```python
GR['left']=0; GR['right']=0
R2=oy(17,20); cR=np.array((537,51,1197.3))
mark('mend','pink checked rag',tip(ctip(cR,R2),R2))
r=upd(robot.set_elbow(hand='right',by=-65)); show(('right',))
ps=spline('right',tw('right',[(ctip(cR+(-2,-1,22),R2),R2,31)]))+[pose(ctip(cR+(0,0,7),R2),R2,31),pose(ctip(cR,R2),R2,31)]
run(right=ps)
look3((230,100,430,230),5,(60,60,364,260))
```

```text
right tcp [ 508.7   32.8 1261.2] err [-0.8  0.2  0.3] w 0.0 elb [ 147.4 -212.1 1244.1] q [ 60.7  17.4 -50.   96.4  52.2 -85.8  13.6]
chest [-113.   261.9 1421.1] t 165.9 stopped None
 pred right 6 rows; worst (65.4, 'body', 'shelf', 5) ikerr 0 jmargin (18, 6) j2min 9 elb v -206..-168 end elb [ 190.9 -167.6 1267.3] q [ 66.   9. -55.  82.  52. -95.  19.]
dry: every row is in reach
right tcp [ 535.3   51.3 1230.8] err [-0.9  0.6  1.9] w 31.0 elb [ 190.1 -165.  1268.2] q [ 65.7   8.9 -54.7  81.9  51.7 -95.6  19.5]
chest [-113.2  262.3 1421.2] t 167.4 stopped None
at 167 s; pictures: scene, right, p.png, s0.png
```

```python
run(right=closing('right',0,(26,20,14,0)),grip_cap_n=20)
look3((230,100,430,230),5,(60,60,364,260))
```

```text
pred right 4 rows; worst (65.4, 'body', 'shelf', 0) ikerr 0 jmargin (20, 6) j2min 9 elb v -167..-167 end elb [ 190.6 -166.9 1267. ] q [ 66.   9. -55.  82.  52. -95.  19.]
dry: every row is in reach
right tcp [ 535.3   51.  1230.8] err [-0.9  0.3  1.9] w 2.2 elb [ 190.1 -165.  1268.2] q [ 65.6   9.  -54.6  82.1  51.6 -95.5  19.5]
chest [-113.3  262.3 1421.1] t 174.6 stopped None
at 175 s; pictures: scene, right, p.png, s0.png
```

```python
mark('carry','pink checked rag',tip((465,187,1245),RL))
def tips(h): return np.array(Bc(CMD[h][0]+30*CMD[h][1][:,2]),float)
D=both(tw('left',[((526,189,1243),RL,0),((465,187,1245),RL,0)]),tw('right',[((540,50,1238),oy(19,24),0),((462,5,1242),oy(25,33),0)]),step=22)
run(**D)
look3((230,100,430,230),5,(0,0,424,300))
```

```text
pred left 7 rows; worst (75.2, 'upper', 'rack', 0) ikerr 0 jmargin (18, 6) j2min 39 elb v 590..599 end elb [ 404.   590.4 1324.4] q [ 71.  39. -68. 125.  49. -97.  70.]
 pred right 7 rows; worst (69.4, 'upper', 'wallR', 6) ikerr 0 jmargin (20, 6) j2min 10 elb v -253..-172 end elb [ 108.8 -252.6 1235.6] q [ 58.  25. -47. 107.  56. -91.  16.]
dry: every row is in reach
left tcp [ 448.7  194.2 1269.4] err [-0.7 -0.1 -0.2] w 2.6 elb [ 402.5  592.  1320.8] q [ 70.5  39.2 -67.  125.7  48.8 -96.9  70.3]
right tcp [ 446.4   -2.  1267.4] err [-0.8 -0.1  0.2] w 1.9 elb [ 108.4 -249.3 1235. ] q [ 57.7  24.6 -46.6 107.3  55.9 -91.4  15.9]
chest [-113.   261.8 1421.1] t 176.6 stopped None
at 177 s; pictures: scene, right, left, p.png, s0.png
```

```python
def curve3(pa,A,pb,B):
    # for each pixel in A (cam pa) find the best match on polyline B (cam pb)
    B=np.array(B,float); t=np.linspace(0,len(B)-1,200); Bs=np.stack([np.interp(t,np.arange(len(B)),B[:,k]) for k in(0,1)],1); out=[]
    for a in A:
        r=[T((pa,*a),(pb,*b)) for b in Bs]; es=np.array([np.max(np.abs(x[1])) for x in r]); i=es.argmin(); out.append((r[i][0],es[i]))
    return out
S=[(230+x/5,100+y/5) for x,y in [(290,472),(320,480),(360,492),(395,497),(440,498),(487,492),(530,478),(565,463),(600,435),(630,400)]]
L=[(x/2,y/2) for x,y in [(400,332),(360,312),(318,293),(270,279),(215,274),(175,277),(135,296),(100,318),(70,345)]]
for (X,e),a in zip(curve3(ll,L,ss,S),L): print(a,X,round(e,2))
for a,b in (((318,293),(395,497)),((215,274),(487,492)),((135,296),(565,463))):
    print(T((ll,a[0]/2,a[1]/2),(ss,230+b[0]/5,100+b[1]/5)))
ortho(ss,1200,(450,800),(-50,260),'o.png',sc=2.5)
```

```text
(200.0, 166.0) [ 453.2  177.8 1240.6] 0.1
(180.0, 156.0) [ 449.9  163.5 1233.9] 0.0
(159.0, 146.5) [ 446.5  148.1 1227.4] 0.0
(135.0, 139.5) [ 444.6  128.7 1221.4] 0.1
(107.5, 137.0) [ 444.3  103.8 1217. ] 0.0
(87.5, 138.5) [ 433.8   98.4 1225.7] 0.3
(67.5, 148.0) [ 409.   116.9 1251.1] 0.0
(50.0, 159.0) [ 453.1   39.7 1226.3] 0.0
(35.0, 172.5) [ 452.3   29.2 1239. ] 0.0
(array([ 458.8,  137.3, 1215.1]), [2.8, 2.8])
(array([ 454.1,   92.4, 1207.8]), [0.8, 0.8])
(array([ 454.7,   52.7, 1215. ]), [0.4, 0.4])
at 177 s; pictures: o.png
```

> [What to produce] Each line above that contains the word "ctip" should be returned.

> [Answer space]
mark('mend','pink checked rag',tip(ctip(cR,R2),R2))
ps=spline('right',tw('right',[(ctip(cR+(-2,-1,22),R2),R2,31)]))+[pose(ctip(cR+(0,0,7),R2),R2,31),pose(ctip(cR,R2),R2,31)]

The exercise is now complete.